Ternate, HN – Warga Kota Ternate, Maluku Utara, sedang merayakan momen malam Lailatul Qadar yang dipercayakan jatuh pada malam ke-27 Ramadan. Perayaan ini dipusatkan di Kedaton Kesultanan Ternate, Sabtu, 6 April 2024.
Perayaan ‘malam seribu bulan’ ini juga digelar sepanjang kampung di Kota Ternate. Setiap di depan rumah selalu dipasangkan obor atau pelita. Perayaan menyalakan obor Ela-Ela sebenarnya juga turut dirayakan di semua wilayah di Maluku Utara.
Sultan Ternate Hidayatullah Mudaffar Syah, bersama Wali Kota Ternate M. Tauhid Soleman, menyalakan obor induk malam Lailatul Qadar di Kedaton Kesultanan Ternate.
Sebelum obor dinyalakan, salah satu perangkat adat berkesempatan memimpin doa bersama. Agenda ini juga dirangkaikan dengan perayaan adat Kabasaran Uci yang sudah turun-temurun selalu digelar. Adat ini sang sultan akan ditandu menuju masjid.
Wali Kota Ternate, M. Tauhid Soleman mengatakan, Festival Ela-Ela ini sudah menjadi bagian dari tradisi yang melembaga sejak dulu. Sehingga setiap tahun pemerintah selalu bersama pihak kesultanan merayakannya.
“Ini tradisi yang bagus dan baik untuk kita lestarikan terutama di bulan suci Ramadan,” kata Tauhid.
Menurut dia, dengan tradisi ini tentu akan menjadi daya tarik bagi wisatawan untuk melaksanakan wisata religi di Kota Ternate. Selain kesultanan, pada malam Lailatul Qadar ini sejumlah kelurahan dan lokasi di Ternate pun merayakan Festival Ela-Ela.
Sejumlah kelurahan dan lokasi itu di antaranya Kelurahan Dufa-dufa, Toboko, Kalumata, Sango, Bastiong Karance, Soa, Tobenga, Sabia, Toloko Oskar, Kelurahan Bula, dan lainnya.
“Alhamdulillah ini sudah menjadi tradisi kerena sudah menjadi bagian babari (gotong royong) masyarakat untuk menyalakan obor,” ujarnya.

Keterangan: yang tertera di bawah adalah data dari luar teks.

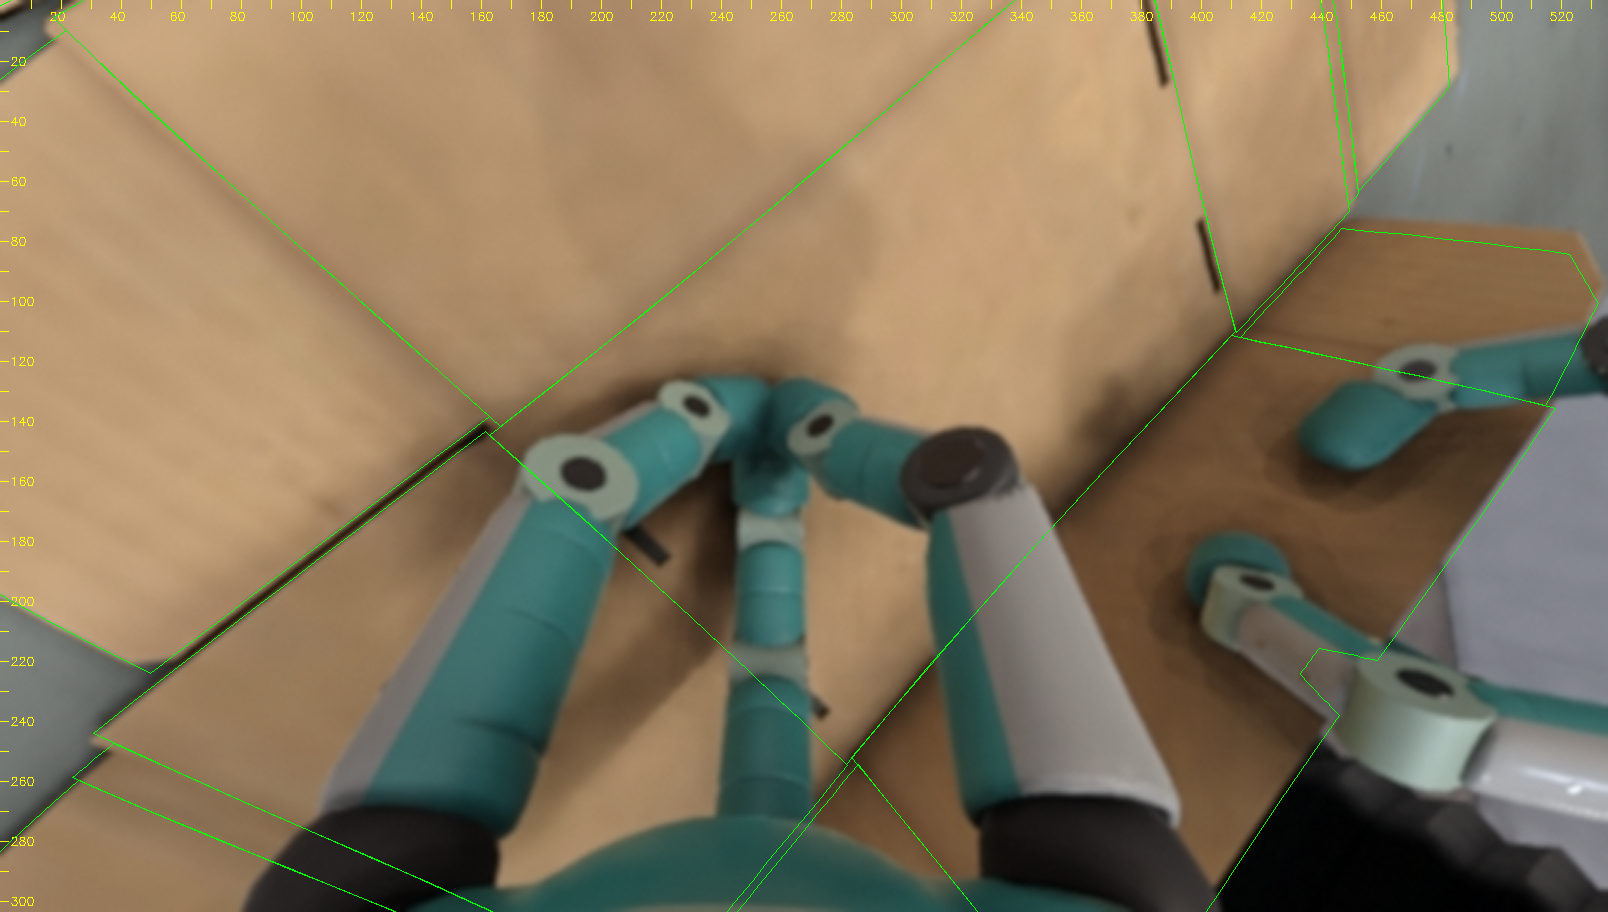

Sementara Sultan Ternate, Hidayatullah Sjah melalui Fanyira Kadato kesultanan Ternate, M Rizal Effendi menyebutkan pada malam 27 ramadan, pihak kesultanan selalu melaksanakan perayaan bakar lampu Ela-ela.
“Tadi Jo Kolano (Sultan) bersama Pak Wali Kota sudah bakar Ela-Ela induk di depan Kadaton Kesultanan Ternate,” katanya.
Effendi mengaku, setelah pembakaran obor, Jo Kolano kembali ke dalam kadaton untuk persiapan salat. Sultan bersama pasukan Kabasaran Ici kemudian menuju masjid kesultanan.
“Jadi tradisi ini tidak ada perbedaan, sudah dilakukan dari tahun ke tahun,” jelasnya.
Effendi juga menjelaskan, dengan tradisi Kabasaran Ici ini, Jo Kolano akan ditandu pasukan doi-doi, kemudian masyarakat Kelurahan Tabanga yang beragama non muslim akan mengawal Sultan dari belakang dan diikuti masyarakat adat menuju masjid.
Termasuk Bobato Kadaton juga ikut mengawal sambil diiringi musik cikamomo dan pengawal yang memegang benda pusaka di kesultanan.
“Jadi semua tradisi itu sama, tidak ada perbedaan dan ini tradisi sudah turun-temurun sejak lama,” pungkasnya.